82

Basilea, 28 de diciembre de 2014

Allan y su amigo cogieron el equipaje del hotel y partieron hacia Roma sin demora. Al principio pensaron en tomar un avión, pero a aquellas horas sería difícil encontrar un vuelo. Preferían estar en movimiento, viajar toda la noche y llegar a media tarde a su destino. Se turnaron al volante durante horas. Las carreteras heladas de Suiza y el norte de Italia no eran muy recomendables cuando oscurecía, pero eran su única oportunidad de llegar cuanto antes a Roma.

Giorgio miró a Allan, que observaba por la ventanilla la oscuridad, y se sintió incómodo. Se frotó los ojos sin soltar el volante y carraspeó.

—Allan, ¿te encuentras bien?

—Espero que no le suceda nada a Ruth. Si alguien no merece acabar muerto, es ella —dijo Allan con un nudo en la garganta.

—Confiemos que no le hagan nada malo.

—Esa gente ha matado a Moisés Peres, al propio Bruno Beger y ahora tienen a Ruth. ¿Qué les impide matarla a ella y después acabar con nosotros?

—Ellos cumplen órdenes, no pueden matar a quien se les antoje —dijo el sacerdote.

—No sé lo que hay en esa filmación, pero están dispuestos a llegar hasta el final para recuperarla —dijo Allan, señalando la bolsa del asiento de atrás.

—Es una de las primeras cosas que tenemos que hacer al llegar a Roma, ver el rollo que nos queda. Si sabemos lo que tanto les preocupa, podremos enfrentarnos a ellos.

—Eso si logramos descifrar todo este galimatías. En el diario y las cintas únicamente se habla de la Ahnenerbe, no sé por qué el Vaticano está tan interesado en que las películas no salgan a la luz.

—Todo el mundo sabe los acuerdos que hubo entre la Alemania de Hitler y la Santa Sede. Pío XII firmó un concordato con Hitler y miró para otro lado mientras los nazis exterminaban a los judíos —dijo el italiano.

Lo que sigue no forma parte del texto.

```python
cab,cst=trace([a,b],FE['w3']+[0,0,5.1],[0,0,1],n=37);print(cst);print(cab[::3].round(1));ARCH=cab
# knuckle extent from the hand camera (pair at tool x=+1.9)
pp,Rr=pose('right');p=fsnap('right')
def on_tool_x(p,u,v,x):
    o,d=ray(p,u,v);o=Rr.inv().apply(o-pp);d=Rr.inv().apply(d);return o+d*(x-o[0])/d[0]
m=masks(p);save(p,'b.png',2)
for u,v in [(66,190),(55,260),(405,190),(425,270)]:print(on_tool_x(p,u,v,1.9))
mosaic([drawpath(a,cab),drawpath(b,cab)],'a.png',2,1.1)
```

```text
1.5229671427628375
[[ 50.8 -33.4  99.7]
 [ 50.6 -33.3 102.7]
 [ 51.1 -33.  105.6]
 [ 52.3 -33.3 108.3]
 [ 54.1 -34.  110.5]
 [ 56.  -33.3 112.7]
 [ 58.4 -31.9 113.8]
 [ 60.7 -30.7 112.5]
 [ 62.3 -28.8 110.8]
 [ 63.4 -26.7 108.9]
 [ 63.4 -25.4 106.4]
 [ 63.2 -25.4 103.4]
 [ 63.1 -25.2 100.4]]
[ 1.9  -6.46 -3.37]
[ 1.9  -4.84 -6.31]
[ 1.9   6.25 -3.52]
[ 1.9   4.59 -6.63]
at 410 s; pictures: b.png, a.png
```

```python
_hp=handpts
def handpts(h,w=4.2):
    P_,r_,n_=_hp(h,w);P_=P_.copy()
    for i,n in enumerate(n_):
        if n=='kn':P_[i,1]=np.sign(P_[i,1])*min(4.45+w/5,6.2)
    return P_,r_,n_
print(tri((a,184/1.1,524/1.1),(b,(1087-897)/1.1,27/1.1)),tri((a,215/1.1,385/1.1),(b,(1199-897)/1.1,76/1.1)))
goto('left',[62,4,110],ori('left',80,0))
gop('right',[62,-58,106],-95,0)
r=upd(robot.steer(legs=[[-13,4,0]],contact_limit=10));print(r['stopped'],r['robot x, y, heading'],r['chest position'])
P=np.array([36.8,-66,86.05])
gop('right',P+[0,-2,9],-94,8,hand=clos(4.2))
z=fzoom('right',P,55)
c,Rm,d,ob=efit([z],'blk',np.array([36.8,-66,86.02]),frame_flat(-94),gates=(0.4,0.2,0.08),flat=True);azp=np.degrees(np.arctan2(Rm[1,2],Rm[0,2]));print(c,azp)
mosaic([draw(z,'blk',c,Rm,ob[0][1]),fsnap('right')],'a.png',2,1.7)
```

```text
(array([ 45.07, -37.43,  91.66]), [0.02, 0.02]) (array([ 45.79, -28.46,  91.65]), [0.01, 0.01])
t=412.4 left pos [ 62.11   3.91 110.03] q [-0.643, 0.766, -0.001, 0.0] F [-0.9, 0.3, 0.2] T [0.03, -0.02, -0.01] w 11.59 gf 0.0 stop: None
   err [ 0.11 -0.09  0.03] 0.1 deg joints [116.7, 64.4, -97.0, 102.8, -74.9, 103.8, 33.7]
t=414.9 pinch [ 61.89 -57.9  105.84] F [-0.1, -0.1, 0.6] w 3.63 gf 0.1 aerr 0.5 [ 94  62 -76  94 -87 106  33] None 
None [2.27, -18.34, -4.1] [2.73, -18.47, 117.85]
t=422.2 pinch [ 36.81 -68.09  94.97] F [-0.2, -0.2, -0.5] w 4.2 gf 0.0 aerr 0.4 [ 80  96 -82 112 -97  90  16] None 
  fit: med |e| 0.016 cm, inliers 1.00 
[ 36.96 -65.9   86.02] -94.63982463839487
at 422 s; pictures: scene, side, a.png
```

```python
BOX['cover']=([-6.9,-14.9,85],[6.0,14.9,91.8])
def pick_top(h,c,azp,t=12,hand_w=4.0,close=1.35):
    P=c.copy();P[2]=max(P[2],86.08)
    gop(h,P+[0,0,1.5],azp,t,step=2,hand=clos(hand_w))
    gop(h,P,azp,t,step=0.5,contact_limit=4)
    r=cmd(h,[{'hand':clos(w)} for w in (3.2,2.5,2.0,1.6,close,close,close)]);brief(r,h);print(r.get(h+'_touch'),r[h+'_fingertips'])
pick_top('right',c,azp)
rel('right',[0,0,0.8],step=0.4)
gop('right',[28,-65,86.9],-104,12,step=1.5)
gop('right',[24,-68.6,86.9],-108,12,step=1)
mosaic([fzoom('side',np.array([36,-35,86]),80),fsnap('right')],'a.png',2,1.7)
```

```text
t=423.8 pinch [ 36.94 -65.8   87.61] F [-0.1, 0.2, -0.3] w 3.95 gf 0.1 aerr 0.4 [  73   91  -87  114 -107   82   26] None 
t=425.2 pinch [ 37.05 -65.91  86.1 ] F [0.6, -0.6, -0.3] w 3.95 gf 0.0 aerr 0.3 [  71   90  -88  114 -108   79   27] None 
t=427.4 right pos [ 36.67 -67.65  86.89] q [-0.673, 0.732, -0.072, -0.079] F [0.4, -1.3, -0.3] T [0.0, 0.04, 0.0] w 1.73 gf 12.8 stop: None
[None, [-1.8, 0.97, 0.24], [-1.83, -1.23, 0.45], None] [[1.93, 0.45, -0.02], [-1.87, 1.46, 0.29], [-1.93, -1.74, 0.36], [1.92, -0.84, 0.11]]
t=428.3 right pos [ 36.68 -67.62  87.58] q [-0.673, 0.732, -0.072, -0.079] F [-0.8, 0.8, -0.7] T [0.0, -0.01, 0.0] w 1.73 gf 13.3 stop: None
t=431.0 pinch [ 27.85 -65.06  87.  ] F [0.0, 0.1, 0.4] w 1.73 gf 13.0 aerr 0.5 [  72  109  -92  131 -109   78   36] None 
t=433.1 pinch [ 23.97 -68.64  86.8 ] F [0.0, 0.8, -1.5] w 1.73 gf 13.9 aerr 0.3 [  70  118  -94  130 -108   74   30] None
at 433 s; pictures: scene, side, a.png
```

—Pero esa no parece ser la causa de todo este repentino interés por las películas. Thomas Kerr tenía alguna oscura intención, estoy convencido. No parece el típico nazi arrepentido que intenta lavar su conciencia justo antes de morir.

—¿Has terminado de leer el diario? —preguntó su amigo.

—No.

—Pues será mejor que leas un poco más. Necesitamos saber todo lo que podamos antes de encontrarnos con los servicios secretos vaticanos —apuntó el sacerdote.

Allan tomó el diario de la bolsa y comenzó a leer en voz alta.

El tiempo se acababa. Por alguna misteriosa razón, el destino los había elegido a ellos para luchar contra todo aquello. Aunque dudaba de que pudieran vencer a la organización secreta más antigua del mundo, lo intentaría con todas sus fuerzas.